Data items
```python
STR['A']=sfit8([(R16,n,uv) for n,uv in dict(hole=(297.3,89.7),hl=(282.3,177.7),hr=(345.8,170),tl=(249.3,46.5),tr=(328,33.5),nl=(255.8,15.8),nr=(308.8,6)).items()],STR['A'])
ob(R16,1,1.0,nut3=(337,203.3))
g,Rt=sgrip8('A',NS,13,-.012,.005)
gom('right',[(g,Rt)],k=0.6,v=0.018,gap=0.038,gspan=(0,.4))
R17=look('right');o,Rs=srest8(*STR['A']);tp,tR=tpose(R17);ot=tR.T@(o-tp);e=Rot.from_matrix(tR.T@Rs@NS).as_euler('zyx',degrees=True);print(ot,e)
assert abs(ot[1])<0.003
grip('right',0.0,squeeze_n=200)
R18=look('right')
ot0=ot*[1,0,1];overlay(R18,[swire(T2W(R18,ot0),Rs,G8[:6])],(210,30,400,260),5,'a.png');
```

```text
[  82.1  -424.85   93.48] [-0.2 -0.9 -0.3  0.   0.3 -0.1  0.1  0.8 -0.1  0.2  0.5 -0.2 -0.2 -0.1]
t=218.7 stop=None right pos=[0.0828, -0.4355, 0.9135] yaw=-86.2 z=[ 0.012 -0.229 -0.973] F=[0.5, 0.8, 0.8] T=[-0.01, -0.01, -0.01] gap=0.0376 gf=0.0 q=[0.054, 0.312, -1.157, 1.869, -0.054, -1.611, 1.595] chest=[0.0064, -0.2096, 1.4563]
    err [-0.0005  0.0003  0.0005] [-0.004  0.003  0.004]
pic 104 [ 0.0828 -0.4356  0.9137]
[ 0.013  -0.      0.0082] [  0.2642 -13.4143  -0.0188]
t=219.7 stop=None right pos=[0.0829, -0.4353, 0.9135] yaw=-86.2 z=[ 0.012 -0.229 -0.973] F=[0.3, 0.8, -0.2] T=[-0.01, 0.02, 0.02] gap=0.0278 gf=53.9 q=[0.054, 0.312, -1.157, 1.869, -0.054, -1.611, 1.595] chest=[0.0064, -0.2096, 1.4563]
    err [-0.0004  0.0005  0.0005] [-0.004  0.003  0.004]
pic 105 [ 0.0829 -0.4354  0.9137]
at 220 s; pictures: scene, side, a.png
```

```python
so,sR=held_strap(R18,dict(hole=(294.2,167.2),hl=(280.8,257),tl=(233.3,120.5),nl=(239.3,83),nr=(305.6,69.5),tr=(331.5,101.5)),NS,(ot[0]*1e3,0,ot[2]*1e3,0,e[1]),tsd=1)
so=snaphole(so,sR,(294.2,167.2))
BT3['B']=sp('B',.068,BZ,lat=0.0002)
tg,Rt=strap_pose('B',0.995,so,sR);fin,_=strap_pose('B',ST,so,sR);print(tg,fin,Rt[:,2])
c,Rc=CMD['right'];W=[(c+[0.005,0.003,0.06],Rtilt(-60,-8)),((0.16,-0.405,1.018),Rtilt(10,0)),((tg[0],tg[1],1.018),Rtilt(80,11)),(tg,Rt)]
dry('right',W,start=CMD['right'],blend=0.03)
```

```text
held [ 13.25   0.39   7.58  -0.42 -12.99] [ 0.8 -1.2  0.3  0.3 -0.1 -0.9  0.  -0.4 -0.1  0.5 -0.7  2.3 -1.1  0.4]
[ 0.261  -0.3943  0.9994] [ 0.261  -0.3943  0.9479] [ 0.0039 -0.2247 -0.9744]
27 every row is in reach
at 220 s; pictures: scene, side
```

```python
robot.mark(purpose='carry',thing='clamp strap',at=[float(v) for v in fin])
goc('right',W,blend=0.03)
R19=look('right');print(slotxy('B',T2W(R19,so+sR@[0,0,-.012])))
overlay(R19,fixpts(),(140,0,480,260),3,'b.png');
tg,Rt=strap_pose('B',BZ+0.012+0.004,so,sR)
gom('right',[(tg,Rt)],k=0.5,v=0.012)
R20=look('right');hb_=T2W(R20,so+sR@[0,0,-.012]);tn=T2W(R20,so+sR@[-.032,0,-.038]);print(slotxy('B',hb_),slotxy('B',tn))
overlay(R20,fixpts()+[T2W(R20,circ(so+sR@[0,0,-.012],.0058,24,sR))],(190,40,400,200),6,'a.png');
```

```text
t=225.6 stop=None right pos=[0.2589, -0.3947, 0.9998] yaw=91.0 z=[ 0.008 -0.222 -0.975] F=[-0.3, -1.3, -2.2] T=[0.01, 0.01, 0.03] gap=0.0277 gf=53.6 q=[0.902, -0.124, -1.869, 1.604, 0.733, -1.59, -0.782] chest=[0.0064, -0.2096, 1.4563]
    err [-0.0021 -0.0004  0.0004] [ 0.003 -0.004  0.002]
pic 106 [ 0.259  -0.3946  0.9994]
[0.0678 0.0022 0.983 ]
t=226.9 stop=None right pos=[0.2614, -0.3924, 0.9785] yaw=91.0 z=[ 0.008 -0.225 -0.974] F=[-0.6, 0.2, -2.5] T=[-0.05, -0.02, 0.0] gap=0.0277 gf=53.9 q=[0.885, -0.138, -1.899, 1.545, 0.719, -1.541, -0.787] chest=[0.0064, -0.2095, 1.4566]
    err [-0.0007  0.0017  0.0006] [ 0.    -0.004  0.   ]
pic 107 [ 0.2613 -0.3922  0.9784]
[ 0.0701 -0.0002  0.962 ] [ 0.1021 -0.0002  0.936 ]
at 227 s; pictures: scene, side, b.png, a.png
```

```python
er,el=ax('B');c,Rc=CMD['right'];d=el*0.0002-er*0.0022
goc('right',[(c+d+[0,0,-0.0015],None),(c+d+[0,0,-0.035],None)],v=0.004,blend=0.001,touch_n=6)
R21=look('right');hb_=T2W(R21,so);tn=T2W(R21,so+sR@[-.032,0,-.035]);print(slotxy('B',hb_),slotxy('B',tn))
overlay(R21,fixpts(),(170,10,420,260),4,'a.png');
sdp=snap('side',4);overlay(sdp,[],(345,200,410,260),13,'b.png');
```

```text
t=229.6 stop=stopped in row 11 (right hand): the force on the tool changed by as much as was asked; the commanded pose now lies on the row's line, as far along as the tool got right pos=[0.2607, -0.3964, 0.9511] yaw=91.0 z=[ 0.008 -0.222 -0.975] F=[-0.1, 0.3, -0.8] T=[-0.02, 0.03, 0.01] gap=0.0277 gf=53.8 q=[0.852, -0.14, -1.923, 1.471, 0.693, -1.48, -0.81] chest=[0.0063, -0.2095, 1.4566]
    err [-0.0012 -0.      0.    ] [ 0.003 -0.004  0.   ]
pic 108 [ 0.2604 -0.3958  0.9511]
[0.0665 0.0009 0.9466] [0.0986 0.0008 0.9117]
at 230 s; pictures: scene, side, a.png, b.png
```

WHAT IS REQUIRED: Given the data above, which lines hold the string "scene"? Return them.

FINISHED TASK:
at 220 s; pictures: scene, side, a.png
at 220 s; pictures: scene, side
at 227 s; pictures: scene, side, b.png, a.png
at 230 s; pictures: scene, side, a.png, b.png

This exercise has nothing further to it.